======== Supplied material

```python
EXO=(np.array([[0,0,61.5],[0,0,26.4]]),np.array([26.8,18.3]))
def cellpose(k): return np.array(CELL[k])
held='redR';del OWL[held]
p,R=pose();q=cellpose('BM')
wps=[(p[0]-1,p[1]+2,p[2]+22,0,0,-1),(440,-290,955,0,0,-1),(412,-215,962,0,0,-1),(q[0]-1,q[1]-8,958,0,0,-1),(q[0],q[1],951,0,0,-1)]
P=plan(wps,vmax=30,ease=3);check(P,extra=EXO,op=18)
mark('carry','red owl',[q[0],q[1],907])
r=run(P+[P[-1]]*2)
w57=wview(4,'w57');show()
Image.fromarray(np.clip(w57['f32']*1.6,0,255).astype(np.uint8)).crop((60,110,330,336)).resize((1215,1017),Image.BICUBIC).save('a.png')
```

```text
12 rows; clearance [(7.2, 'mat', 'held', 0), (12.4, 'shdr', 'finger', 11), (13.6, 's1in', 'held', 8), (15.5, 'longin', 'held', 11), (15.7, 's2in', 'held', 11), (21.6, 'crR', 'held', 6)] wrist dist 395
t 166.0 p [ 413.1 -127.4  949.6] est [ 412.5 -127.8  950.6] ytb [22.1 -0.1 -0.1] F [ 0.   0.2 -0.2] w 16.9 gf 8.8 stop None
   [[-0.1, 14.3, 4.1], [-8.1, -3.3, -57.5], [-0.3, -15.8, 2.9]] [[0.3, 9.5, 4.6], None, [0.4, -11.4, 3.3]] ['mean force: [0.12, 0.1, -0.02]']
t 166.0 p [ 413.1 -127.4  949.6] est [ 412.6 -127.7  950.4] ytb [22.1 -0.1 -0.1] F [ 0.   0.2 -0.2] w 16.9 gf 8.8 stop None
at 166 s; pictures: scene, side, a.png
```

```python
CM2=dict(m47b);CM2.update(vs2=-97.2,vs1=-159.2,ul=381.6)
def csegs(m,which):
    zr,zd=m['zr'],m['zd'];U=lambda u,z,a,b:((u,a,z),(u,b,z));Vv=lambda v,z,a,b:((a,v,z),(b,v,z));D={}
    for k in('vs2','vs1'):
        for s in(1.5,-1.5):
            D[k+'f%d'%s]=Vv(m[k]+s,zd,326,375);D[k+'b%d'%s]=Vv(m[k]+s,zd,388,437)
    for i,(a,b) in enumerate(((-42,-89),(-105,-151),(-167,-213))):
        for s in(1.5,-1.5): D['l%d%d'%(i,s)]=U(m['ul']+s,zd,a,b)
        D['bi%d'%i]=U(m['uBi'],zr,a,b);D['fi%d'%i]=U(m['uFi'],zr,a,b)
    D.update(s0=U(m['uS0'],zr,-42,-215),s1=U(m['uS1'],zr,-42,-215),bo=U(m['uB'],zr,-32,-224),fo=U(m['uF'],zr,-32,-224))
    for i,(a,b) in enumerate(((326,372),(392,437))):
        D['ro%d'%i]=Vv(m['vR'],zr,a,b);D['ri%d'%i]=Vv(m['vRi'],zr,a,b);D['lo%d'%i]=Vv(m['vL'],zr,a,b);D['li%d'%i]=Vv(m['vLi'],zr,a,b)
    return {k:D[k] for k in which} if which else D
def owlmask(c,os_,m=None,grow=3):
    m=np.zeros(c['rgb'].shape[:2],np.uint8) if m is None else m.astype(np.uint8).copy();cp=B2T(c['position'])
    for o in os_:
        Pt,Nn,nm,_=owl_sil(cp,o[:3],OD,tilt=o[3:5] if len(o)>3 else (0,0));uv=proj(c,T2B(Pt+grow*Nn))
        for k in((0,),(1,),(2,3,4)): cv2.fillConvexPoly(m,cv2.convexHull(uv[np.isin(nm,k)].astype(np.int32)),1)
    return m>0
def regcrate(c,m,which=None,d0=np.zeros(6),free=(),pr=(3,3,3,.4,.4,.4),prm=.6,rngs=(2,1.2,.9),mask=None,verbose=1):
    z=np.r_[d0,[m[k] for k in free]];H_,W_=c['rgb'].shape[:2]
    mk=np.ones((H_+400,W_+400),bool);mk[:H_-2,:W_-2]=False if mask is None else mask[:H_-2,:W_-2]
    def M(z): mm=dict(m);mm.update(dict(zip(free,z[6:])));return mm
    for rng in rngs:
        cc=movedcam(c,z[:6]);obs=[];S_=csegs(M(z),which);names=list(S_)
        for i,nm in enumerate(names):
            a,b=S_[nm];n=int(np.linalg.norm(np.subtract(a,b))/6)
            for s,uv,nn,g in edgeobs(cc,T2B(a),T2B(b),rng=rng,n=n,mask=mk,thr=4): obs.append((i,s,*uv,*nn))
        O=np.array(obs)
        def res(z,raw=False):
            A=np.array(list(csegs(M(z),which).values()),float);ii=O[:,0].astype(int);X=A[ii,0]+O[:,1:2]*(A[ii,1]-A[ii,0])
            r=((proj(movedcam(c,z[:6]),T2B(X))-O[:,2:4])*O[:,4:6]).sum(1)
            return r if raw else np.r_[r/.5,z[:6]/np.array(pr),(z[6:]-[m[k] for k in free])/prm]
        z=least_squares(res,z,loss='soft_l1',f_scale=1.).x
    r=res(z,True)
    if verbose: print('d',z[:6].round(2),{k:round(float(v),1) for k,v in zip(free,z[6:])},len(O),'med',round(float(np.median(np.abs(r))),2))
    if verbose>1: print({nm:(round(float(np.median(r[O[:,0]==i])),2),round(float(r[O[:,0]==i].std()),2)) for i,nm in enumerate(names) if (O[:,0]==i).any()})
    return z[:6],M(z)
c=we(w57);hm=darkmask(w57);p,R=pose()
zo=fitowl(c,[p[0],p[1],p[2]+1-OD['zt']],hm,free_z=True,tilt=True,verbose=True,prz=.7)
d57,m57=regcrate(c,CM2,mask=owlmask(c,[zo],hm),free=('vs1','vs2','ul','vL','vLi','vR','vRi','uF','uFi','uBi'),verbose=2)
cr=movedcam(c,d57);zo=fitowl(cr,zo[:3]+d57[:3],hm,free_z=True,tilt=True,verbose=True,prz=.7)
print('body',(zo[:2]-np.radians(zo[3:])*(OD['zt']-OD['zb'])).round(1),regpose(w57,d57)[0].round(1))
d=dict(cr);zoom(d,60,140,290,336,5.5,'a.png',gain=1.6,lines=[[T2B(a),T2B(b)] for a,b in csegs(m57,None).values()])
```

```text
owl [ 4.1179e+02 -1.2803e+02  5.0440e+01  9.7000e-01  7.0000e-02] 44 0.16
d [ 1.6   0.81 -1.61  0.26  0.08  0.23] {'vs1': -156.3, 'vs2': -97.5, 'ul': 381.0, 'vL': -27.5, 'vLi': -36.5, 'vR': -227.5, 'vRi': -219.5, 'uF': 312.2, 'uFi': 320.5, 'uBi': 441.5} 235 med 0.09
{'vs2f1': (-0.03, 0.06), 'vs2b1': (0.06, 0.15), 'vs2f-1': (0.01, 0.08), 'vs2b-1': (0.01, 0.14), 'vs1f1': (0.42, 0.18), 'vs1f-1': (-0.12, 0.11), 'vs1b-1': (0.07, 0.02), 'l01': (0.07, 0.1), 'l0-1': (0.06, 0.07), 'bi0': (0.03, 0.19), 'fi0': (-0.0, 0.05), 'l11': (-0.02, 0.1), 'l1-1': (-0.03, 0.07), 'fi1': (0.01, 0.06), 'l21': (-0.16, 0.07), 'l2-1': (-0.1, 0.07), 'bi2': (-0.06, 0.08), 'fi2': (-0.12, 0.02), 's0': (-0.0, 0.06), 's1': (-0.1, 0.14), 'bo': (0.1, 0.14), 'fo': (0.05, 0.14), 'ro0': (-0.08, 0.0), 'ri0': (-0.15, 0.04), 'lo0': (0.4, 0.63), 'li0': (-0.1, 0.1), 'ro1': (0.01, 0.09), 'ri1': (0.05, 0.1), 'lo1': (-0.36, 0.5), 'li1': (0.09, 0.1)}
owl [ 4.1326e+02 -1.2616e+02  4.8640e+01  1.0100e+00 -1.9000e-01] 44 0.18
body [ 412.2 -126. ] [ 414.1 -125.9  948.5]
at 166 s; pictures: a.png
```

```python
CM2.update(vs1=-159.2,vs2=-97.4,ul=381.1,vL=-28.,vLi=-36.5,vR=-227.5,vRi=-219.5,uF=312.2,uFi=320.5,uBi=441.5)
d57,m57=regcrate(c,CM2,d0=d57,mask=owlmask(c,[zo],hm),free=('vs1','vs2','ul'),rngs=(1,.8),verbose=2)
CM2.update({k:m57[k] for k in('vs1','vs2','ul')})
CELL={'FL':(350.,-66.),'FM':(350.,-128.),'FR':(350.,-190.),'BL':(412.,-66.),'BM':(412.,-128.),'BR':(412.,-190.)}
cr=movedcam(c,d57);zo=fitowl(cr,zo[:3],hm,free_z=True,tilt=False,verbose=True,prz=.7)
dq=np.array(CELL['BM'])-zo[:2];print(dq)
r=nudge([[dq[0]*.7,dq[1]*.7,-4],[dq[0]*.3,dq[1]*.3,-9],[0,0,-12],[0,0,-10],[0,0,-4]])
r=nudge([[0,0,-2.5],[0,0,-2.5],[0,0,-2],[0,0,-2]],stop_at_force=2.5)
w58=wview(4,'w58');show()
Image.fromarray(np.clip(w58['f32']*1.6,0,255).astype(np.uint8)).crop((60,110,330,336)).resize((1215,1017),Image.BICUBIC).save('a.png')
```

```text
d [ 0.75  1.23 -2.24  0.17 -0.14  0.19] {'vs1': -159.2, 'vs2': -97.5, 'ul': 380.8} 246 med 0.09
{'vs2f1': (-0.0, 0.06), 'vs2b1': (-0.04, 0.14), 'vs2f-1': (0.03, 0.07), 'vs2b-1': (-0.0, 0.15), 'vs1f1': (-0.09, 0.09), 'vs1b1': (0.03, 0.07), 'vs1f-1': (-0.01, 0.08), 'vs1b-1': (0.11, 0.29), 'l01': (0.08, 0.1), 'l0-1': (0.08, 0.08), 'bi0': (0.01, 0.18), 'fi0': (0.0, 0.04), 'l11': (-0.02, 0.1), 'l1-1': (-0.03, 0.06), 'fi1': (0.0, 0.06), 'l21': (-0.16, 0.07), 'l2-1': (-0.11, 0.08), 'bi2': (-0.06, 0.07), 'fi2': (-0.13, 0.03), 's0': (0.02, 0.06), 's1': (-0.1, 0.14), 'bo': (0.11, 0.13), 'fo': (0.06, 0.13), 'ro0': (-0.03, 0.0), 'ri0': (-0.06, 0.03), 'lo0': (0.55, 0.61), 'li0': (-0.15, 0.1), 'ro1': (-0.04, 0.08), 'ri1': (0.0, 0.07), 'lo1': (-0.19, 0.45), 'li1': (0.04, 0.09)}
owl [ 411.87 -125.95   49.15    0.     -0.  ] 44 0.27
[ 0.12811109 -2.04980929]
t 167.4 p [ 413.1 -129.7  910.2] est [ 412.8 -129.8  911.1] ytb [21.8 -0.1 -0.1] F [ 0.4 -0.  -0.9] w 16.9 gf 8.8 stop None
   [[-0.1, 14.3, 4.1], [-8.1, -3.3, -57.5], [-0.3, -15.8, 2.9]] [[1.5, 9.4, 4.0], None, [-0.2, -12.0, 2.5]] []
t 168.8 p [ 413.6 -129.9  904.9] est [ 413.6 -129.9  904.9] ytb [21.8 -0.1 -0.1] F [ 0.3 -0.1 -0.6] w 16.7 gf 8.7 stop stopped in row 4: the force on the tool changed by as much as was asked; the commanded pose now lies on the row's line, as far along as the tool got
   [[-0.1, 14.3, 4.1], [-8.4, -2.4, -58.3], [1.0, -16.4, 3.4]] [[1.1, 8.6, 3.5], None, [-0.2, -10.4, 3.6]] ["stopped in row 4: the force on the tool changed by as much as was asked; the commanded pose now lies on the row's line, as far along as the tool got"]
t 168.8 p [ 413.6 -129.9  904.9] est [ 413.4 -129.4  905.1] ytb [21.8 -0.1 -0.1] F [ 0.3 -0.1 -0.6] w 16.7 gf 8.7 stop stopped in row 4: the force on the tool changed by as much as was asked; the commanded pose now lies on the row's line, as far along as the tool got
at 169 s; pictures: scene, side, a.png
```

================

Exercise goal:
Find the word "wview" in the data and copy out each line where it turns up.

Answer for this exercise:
w57=wview(4,'w57');show()
w58=wview(4,'w58');show()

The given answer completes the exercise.